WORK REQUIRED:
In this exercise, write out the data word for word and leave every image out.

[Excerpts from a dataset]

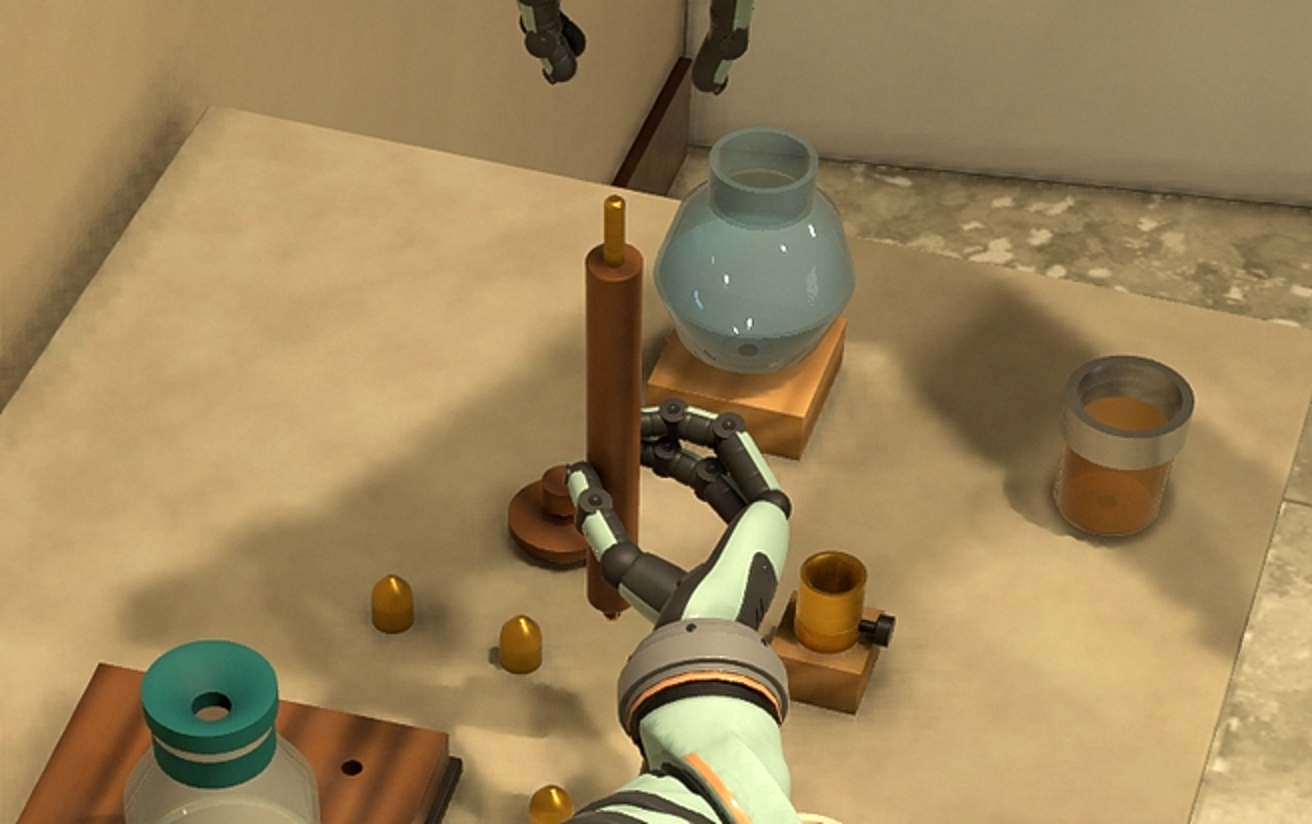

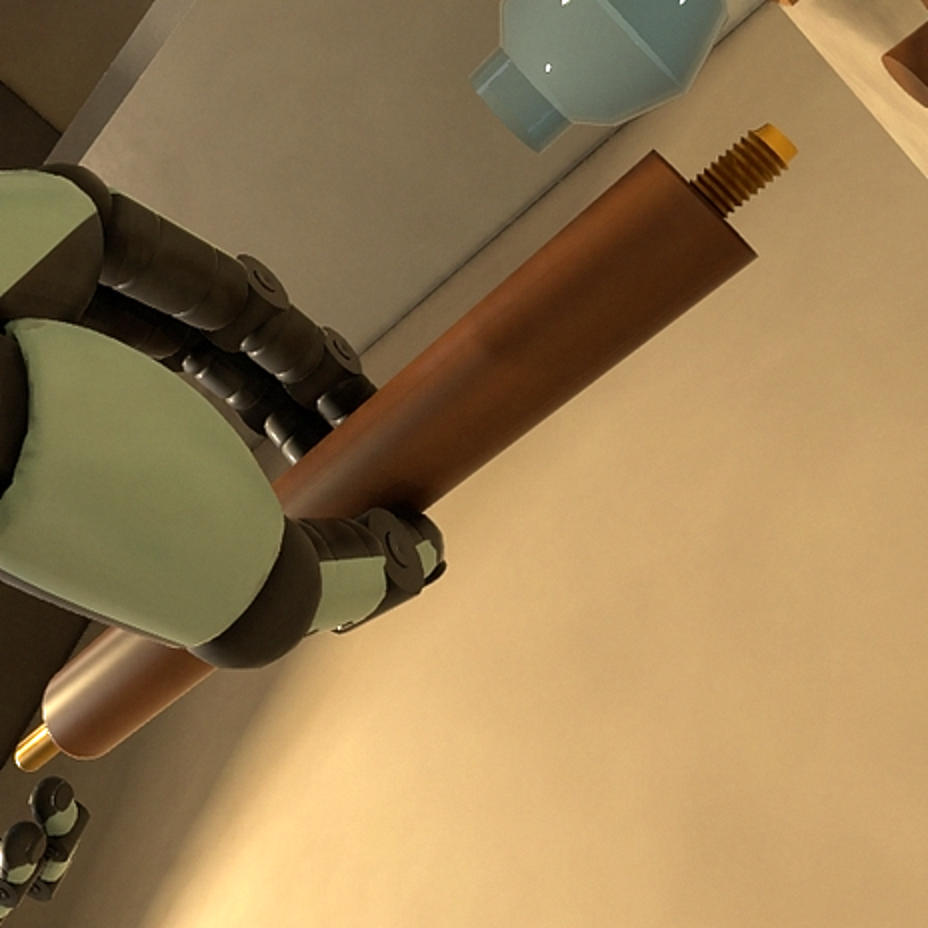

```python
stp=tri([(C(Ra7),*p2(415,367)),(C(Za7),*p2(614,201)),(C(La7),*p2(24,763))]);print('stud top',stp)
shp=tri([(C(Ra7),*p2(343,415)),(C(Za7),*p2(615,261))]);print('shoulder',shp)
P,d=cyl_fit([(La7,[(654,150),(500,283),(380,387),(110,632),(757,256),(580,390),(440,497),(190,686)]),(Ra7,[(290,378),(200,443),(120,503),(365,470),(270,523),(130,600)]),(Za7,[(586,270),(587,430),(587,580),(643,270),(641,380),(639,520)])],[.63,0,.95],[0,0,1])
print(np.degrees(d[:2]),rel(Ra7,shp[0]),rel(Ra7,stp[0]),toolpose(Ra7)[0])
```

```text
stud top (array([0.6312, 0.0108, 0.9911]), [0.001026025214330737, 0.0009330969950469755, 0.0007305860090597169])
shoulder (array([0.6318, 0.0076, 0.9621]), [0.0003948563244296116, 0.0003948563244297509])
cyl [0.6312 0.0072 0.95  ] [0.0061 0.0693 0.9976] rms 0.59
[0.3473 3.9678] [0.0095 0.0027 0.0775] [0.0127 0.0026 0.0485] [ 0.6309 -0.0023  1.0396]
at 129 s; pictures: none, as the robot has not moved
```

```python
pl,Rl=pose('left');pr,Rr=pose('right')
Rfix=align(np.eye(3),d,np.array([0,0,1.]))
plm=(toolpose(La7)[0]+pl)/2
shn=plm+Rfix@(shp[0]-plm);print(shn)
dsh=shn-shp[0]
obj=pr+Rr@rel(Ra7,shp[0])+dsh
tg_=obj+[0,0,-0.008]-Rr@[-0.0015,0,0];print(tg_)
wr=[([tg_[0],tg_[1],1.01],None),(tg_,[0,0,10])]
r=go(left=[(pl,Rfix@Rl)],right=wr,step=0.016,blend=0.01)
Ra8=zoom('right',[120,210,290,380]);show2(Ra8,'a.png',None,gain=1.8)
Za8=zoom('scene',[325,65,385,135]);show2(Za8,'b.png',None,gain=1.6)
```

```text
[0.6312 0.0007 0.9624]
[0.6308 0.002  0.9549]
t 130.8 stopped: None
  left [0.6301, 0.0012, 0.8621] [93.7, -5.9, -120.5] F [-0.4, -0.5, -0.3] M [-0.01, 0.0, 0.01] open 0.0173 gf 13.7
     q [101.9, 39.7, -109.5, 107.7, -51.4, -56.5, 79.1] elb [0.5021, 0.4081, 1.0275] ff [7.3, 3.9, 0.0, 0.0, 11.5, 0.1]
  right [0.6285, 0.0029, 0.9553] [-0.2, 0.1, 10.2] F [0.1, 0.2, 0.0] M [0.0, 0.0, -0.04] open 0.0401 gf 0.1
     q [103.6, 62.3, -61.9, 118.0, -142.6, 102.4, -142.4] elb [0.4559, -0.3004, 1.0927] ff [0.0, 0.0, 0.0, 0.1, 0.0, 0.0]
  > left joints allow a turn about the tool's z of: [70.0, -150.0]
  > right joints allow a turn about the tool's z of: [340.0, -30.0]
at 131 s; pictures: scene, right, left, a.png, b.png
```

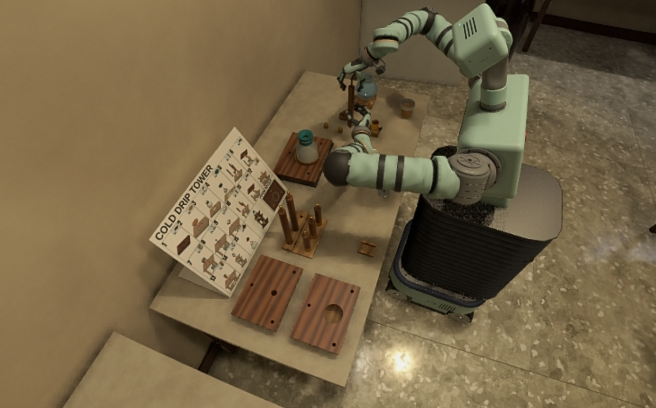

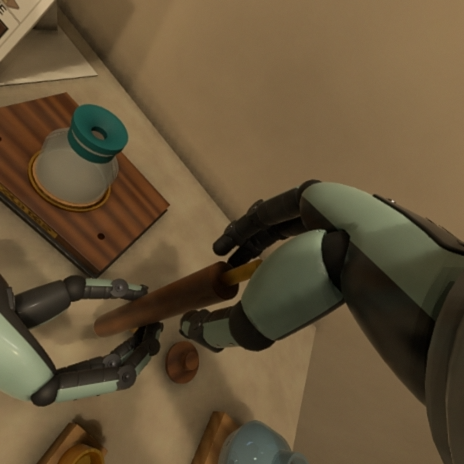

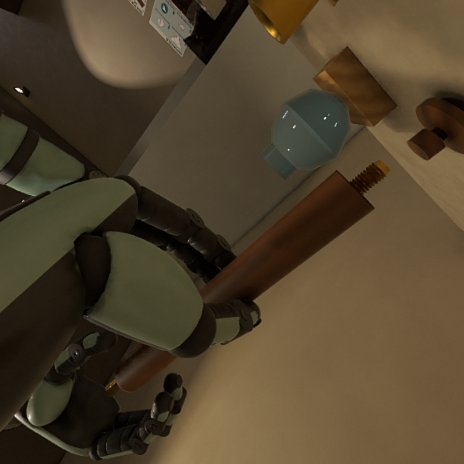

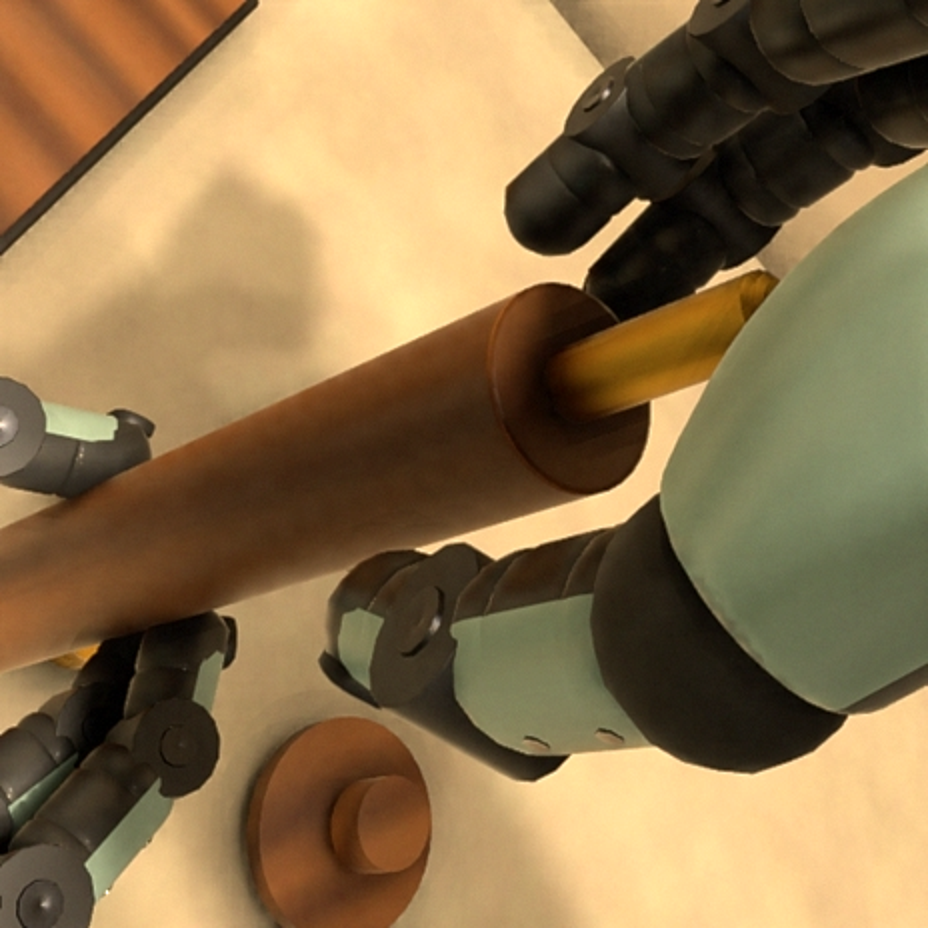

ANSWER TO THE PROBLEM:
```python
stp=tri([(C(Ra7),*p2(415,367)),(C(Za7),*p2(614,201)),(C(La7),*p2(24,763))]);print('stud top',stp)
shp=tri([(C(Ra7),*p2(343,415)),(C(Za7),*p2(615,261))]);print('shoulder',shp)
P,d=cyl_fit([(La7,[(654,150),(500,283),(380,387),(110,632),(757,256),(580,390),(440,497),(190,686)]),(Ra7,[(290,378),(200,443),(120,503),(365,470),(270,523),(130,600)]),(Za7,[(586,270),(587,430),(587,580),(643,270),(641,380),(639,520)])],[.63,0,.95],[0,0,1])
print(np.degrees(d[:2]),rel(Ra7,shp[0]),rel(Ra7,stp[0]),toolpose(Ra7)[0])
```

```text
stud top (array([0.6312, 0.0108, 0.9911]), [0.001026025214330737, 0.0009330969950469755, 0.0007305860090597169])
shoulder (array([0.6318, 0.0076, 0.9621]), [0.0003948563244296116, 0.0003948563244297509])
cyl [0.6312 0.0072 0.95  ] [0.0061 0.0693 0.9976] rms 0.59
[0.3473 3.9678] [0.0095 0.0027 0.0775] [0.0127 0.0026 0.0485] [ 0.6309 -0.0023  1.0396]
at 129 s; pictures: none, as the robot has not moved
```

```python
pl,Rl=pose('left');pr,Rr=pose('right')
Rfix=align(np.eye(3),d,np.array([0,0,1.]))
plm=(toolpose(La7)[0]+pl)/2
shn=plm+Rfix@(shp[0]-plm);print(shn)
dsh=shn-shp[0]
obj=pr+Rr@rel(Ra7,shp[0])+dsh
tg_=obj+[0,0,-0.008]-Rr@[-0.0015,0,0];print(tg_)
wr=[([tg_[0],tg_[1],1.01],None),(tg_,[0,0,10])]
r=go(left=[(pl,Rfix@Rl)],right=wr,step=0.016,blend=0.01)
Ra8=zoom('right',[120,210,290,380]);show2(Ra8,'a.png',None,gain=1.8)
Za8=zoom('scene',[325,65,385,135]);show2(Za8,'b.png',None,gain=1.6)
```

```text
[0.6312 0.0007 0.9624]
[0.6308 0.002  0.9549]
t 130.8 stopped: None
  left [0.6301, 0.0012, 0.8621] [93.7, -5.9, -120.5] F [-0.4, -0.5, -0.3] M [-0.01, 0.0, 0.01] open 0.0173 gf 13.7
     q [101.9, 39.7, -109.5, 107.7, -51.4, -56.5, 79.1] elb [0.5021, 0.4081, 1.0275] ff [7.3, 3.9, 0.0, 0.0, 11.5, 0.1]
  right [0.6285, 0.0029, 0.9553] [-0.2, 0.1, 10.2] F [0.1, 0.2, 0.0] M [0.0, 0.0, -0.04] open 0.0401 gf 0.1
     q [103.6, 62.3, -61.9, 118.0, -142.6, 102.4, -142.4] elb [0.4559, -0.3004, 1.0927] ff [0.0, 0.0, 0.0, 0.1, 0.0, 0.0]
  > left joints allow a turn about the tool's z of: [70.0, -150.0]
  > right joints allow a turn about the tool's z of: [340.0, -30.0]
at 131 s; pictures: scene, right, left, a.png, b.png
```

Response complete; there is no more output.